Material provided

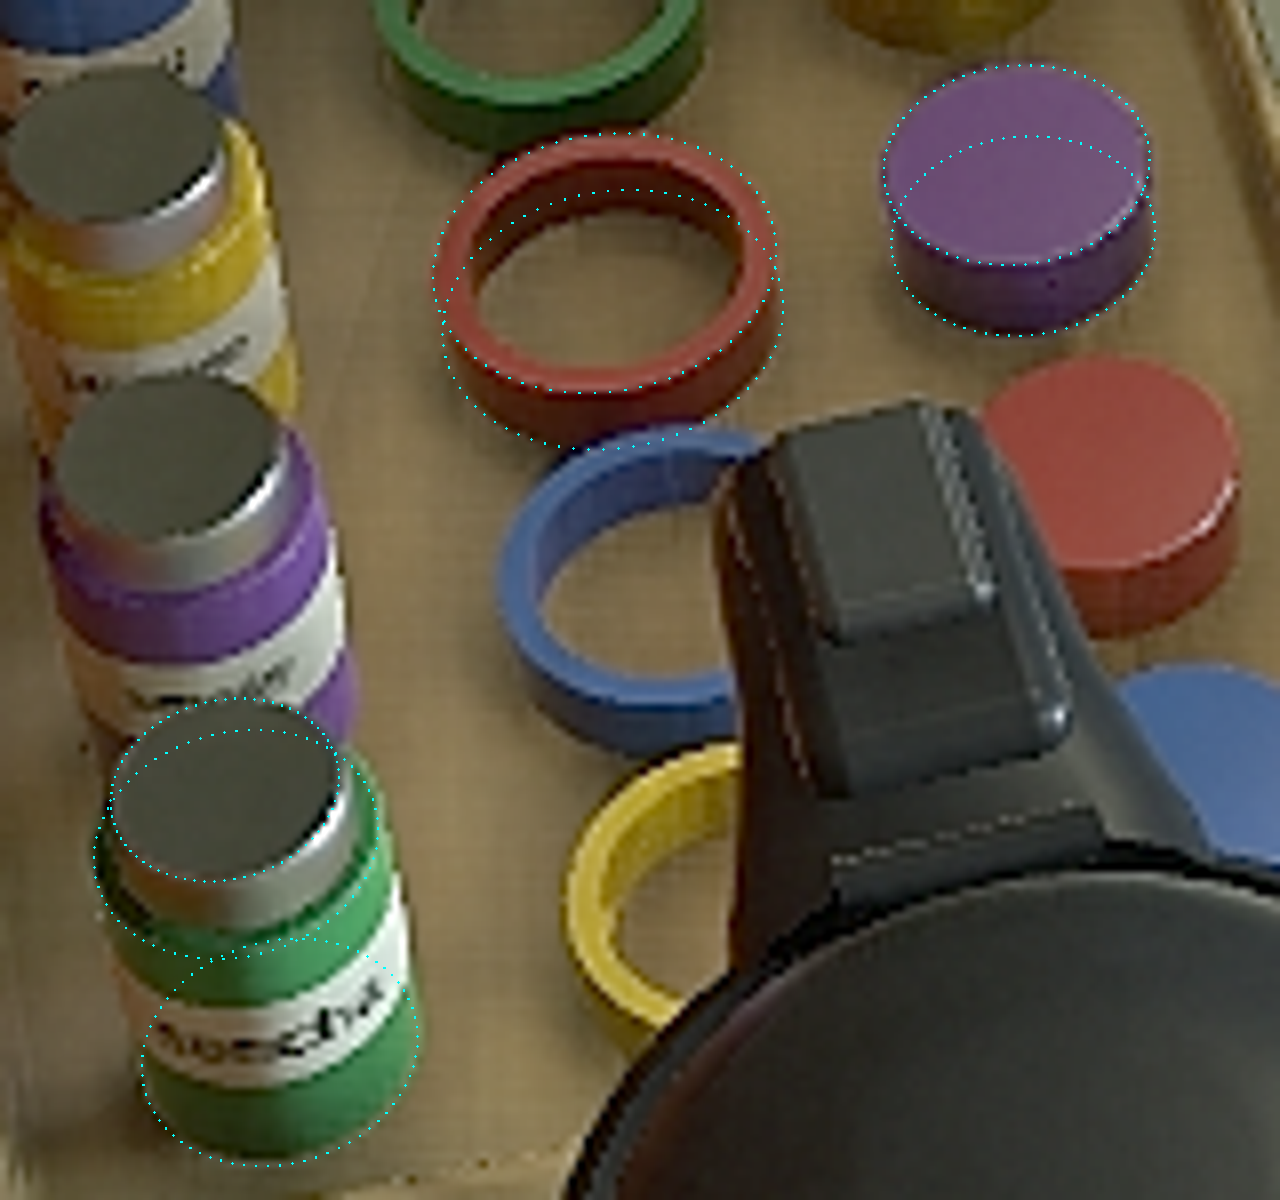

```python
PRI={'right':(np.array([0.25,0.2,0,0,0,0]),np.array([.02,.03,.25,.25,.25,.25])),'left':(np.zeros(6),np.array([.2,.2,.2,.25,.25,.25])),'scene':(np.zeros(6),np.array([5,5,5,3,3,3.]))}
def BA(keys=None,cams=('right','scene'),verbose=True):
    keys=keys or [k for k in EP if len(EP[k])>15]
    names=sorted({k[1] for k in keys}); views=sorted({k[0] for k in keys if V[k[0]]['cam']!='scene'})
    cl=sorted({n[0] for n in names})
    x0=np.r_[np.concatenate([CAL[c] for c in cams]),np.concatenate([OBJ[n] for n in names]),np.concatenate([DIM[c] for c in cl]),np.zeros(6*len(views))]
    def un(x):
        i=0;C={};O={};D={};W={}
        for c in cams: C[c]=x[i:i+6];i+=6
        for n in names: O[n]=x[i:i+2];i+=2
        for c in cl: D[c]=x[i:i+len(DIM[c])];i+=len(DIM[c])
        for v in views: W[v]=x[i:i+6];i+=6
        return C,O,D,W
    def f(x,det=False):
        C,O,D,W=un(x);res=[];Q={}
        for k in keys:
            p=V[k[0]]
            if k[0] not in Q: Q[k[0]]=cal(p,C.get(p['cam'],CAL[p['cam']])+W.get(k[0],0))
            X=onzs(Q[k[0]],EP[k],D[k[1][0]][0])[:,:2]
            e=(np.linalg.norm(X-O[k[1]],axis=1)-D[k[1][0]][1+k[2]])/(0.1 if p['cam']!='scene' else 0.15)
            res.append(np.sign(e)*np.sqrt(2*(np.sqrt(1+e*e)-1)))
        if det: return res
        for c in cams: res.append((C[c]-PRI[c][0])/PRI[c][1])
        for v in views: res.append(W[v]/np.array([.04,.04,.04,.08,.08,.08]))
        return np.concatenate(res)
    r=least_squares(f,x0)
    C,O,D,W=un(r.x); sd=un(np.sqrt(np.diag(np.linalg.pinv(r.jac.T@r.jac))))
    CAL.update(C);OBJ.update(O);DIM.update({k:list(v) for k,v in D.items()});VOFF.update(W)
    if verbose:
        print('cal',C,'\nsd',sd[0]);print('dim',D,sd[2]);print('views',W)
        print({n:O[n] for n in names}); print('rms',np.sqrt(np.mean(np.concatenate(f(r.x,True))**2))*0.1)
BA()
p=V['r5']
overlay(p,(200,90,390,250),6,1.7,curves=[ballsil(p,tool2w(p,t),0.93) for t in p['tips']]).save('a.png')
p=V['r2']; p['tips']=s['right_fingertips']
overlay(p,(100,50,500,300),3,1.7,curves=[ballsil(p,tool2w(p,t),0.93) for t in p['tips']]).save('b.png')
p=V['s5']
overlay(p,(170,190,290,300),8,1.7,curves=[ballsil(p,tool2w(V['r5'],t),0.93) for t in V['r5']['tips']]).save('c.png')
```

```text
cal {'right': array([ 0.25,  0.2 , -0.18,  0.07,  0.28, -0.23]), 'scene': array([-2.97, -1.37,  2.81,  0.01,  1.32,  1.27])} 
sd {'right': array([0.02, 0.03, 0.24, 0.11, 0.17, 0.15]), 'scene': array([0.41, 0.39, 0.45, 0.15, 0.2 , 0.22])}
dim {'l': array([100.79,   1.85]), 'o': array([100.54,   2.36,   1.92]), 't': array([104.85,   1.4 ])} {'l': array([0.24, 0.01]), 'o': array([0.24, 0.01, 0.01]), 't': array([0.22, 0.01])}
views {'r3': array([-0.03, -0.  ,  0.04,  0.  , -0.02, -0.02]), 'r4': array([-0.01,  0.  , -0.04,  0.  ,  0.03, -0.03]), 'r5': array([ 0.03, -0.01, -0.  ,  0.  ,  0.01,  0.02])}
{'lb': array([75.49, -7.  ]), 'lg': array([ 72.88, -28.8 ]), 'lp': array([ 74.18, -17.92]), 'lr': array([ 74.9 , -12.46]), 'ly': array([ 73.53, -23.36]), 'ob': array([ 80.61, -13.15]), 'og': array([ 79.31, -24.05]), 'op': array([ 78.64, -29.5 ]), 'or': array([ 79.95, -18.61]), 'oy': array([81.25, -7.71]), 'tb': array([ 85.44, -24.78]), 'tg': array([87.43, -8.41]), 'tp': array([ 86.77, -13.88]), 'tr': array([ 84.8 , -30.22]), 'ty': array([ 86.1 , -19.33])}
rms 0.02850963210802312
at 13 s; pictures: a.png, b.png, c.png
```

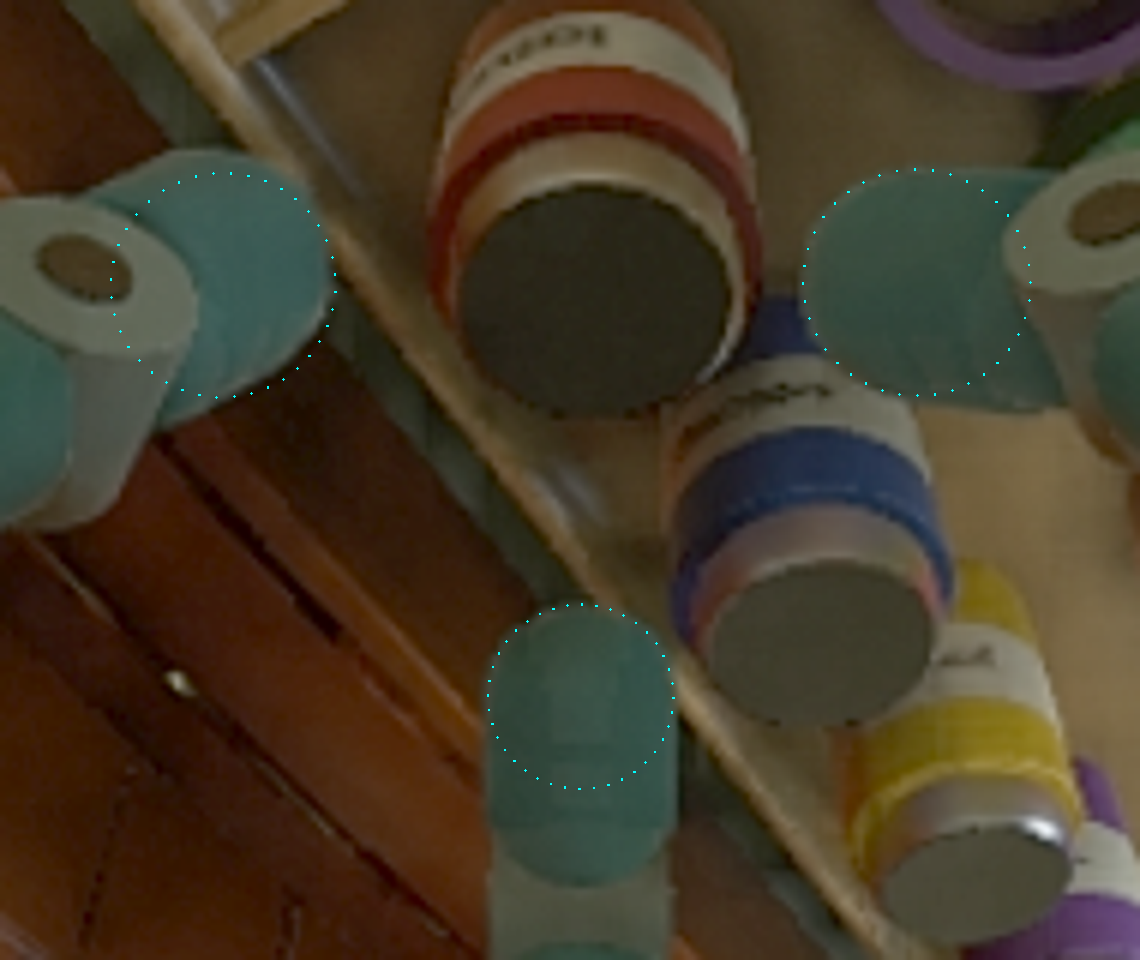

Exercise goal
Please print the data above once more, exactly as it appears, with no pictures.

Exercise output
```python
PRI={'right':(np.array([0.25,0.2,0,0,0,0]),np.array([.02,.03,.25,.25,.25,.25])),'left':(np.zeros(6),np.array([.2,.2,.2,.25,.25,.25])),'scene':(np.zeros(6),np.array([5,5,5,3,3,3.]))}
def BA(keys=None,cams=('right','scene'),verbose=True):
    keys=keys or [k for k in EP if len(EP[k])>15]
    names=sorted({k[1] for k in keys}); views=sorted({k[0] for k in keys if V[k[0]]['cam']!='scene'})
    cl=sorted({n[0] for n in names})
    x0=np.r_[np.concatenate([CAL[c] for c in cams]),np.concatenate([OBJ[n] for n in names]),np.concatenate([DIM[c] for c in cl]),np.zeros(6*len(views))]
    def un(x):
        i=0;C={};O={};D={};W={}
        for c in cams: C[c]=x[i:i+6];i+=6
        for n in names: O[n]=x[i:i+2];i+=2
        for c in cl: D[c]=x[i:i+len(DIM[c])];i+=len(DIM[c])
        for v in views: W[v]=x[i:i+6];i+=6
        return C,O,D,W
    def f(x,det=False):
        C,O,D,W=un(x);res=[];Q={}
        for k in keys:
            p=V[k[0]]
            if k[0] not in Q: Q[k[0]]=cal(p,C.get(p['cam'],CAL[p['cam']])+W.get(k[0],0))
            X=onzs(Q[k[0]],EP[k],D[k[1][0]][0])[:,:2]
            e=(np.linalg.norm(X-O[k[1]],axis=1)-D[k[1][0]][1+k[2]])/(0.1 if p['cam']!='scene' else 0.15)
            res.append(np.sign(e)*np.sqrt(2*(np.sqrt(1+e*e)-1)))
        if det: return res
        for c in cams: res.append((C[c]-PRI[c][0])/PRI[c][1])
        for v in views: res.append(W[v]/np.array([.04,.04,.04,.08,.08,.08]))
        return np.concatenate(res)
    r=least_squares(f,x0)
    C,O,D,W=un(r.x); sd=un(np.sqrt(np.diag(np.linalg.pinv(r.jac.T@r.jac))))
    CAL.update(C);OBJ.update(O);DIM.update({k:list(v) for k,v in D.items()});VOFF.update(W)
    if verbose:
        print('cal',C,'\nsd',sd[0]);print('dim',D,sd[2]);print('views',W)
        print({n:O[n] for n in names}); print('rms',np.sqrt(np.mean(np.concatenate(f(r.x,True))**2))*0.1)
BA()
p=V['r5']
overlay(p,(200,90,390,250),6,1.7,curves=[ballsil(p,tool2w(p,t),0.93) for t in p['tips']]).save('a.png')
p=V['r2']; p['tips']=s['right_fingertips']
overlay(p,(100,50,500,300),3,1.7,curves=[ballsil(p,tool2w(p,t),0.93) for t in p['tips']]).save('b.png')
p=V['s5']
overlay(p,(170,190,290,300),8,1.7,curves=[ballsil(p,tool2w(V['r5'],t),0.93) for t in V['r5']['tips']]).save('c.png')
```

```text
cal {'right': array([ 0.25,  0.2 , -0.18,  0.07,  0.28, -0.23]), 'scene': array([-2.97, -1.37,  2.81,  0.01,  1.32,  1.27])} 
sd {'right': array([0.02, 0.03, 0.24, 0.11, 0.17, 0.15]), 'scene': array([0.41, 0.39, 0.45, 0.15, 0.2 , 0.22])}
dim {'l': array([100.79,   1.85]), 'o': array([100.54,   2.36,   1.92]), 't': array([104.85,   1.4 ])} {'l': array([0.24, 0.01]), 'o': array([0.24, 0.01, 0.01]), 't': array([0.22, 0.01])}
views {'r3': array([-0.03, -0.  ,  0.04,  0.  , -0.02, -0.02]), 'r4': array([-0.01,  0.  , -0.04,  0.  ,  0.03, -0.03]), 'r5': array([ 0.03, -0.01, -0.  ,  0.  ,  0.01,  0.02])}
{'lb': array([75.49, -7.  ]), 'lg': array([ 72.88, -28.8 ]), 'lp': array([ 74.18, -17.92]), 'lr': array([ 74.9 , -12.46]), 'ly': array([ 73.53, -23.36]), 'ob': array([ 80.61, -13.15]), 'og': array([ 79.31, -24.05]), 'op': array([ 78.64, -29.5 ]), 'or': array([ 79.95, -18.61]), 'oy': array([81.25, -7.71]), 'tb': array([ 85.44, -24.78]), 'tg': array([87.43, -8.41]), 'tp': array([ 86.77, -13.88]), 'tr': array([ 84.8 , -30.22]), 'ty': array([ 86.1 , -19.33])}
rms 0.02850963210802312
at 13 s; pictures: a.png, b.png, c.png
```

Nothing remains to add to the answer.